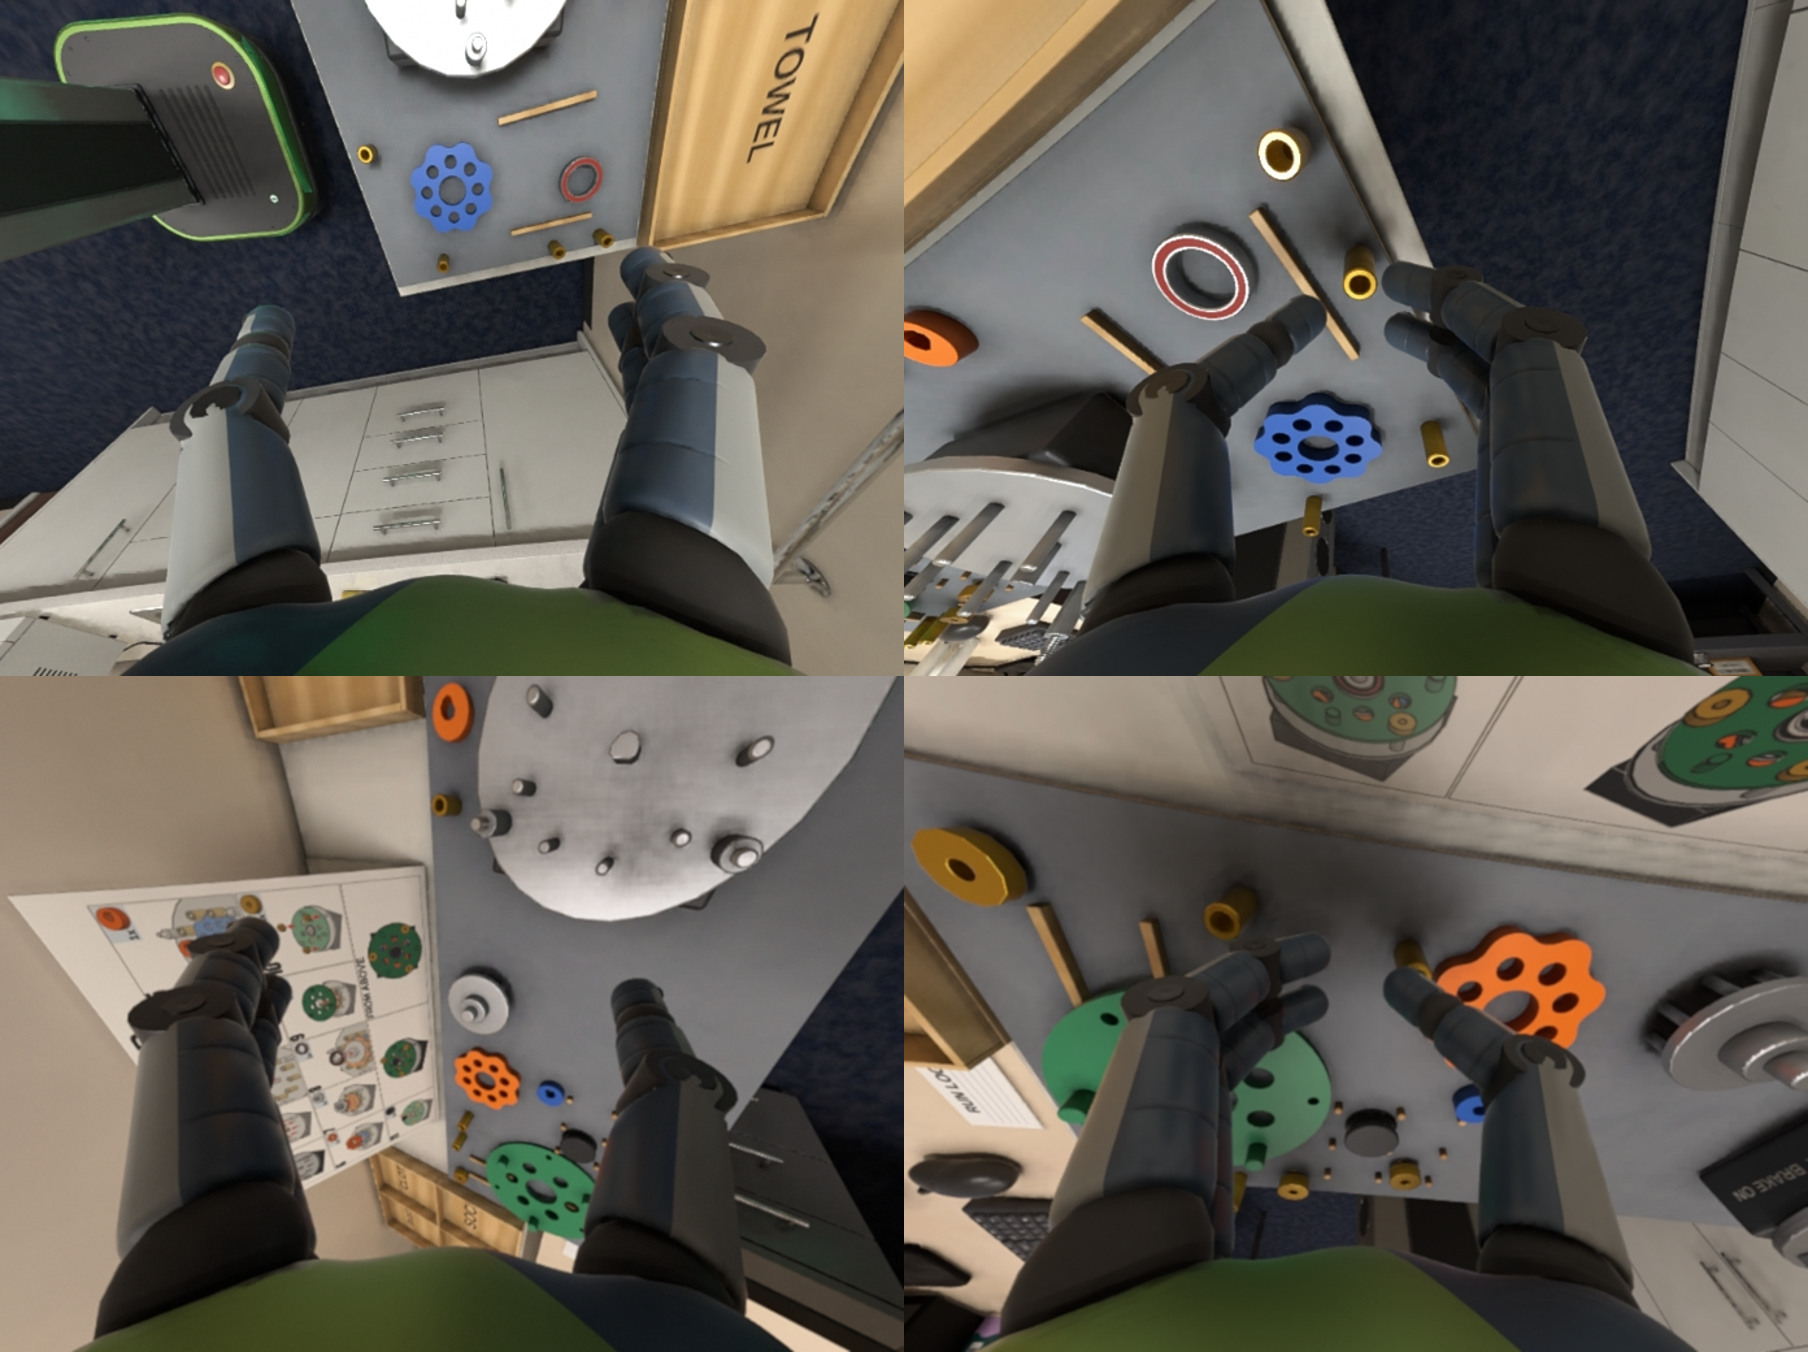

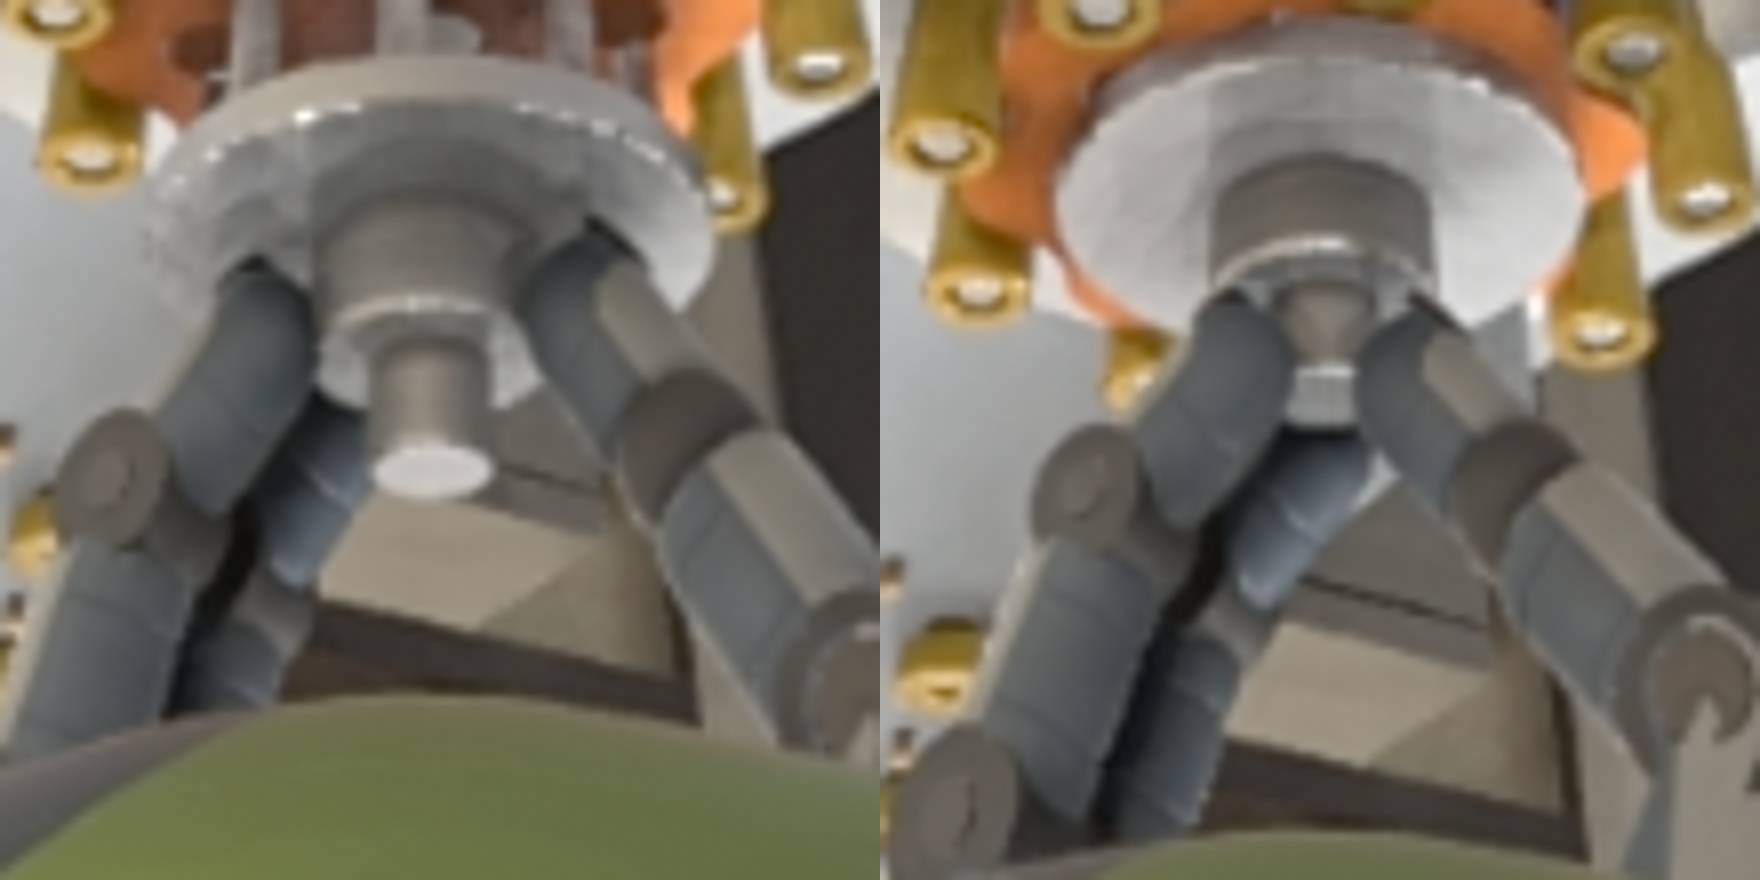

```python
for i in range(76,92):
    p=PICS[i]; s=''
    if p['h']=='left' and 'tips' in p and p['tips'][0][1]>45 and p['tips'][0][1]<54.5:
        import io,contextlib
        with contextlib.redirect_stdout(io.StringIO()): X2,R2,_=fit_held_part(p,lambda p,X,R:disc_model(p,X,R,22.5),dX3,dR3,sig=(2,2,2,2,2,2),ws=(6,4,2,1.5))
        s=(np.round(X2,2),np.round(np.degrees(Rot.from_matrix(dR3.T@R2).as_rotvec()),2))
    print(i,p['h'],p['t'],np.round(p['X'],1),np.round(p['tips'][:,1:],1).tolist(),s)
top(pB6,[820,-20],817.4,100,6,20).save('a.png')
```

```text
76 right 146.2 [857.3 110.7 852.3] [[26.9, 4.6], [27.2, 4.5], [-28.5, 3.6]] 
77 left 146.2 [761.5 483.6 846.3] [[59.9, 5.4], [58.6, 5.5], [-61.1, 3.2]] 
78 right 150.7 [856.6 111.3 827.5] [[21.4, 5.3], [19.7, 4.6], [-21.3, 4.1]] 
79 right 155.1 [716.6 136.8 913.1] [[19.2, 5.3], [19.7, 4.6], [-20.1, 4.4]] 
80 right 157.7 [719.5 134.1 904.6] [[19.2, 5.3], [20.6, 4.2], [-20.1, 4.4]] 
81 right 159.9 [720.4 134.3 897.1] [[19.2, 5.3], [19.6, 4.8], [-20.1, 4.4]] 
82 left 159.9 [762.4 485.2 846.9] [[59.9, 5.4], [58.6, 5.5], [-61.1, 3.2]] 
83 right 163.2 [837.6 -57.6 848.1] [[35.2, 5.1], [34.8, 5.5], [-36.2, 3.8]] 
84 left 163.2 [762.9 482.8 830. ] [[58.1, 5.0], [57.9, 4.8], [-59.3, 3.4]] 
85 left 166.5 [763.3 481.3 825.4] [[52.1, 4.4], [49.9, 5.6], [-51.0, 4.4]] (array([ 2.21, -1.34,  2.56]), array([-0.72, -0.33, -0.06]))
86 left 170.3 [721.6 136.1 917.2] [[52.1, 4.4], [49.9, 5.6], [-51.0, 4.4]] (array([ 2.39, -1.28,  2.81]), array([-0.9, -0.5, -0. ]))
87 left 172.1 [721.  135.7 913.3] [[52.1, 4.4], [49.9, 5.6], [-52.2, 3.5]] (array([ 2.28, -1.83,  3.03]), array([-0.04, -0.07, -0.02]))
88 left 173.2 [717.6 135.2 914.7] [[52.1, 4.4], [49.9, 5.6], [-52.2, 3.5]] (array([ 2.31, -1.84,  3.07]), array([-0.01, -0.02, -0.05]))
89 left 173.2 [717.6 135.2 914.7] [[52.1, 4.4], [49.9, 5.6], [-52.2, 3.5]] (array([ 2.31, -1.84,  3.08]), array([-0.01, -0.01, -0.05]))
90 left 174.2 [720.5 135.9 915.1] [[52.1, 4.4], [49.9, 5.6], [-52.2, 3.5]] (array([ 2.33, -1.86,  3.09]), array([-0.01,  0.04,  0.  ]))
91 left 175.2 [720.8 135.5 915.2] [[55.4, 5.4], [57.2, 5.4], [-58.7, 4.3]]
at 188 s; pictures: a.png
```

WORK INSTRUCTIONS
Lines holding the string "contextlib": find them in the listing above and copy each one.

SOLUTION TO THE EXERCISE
        import io,contextlib
        with contextlib.redirect_stdout(io.StringIO()): X2,R2,_=fit_held_part(p,lambda p,X,R:disc_model(p,X,R,22.5),dX3,dR3,sig=(2,2,2,2,2,2),ws=(6,4,2,1.5))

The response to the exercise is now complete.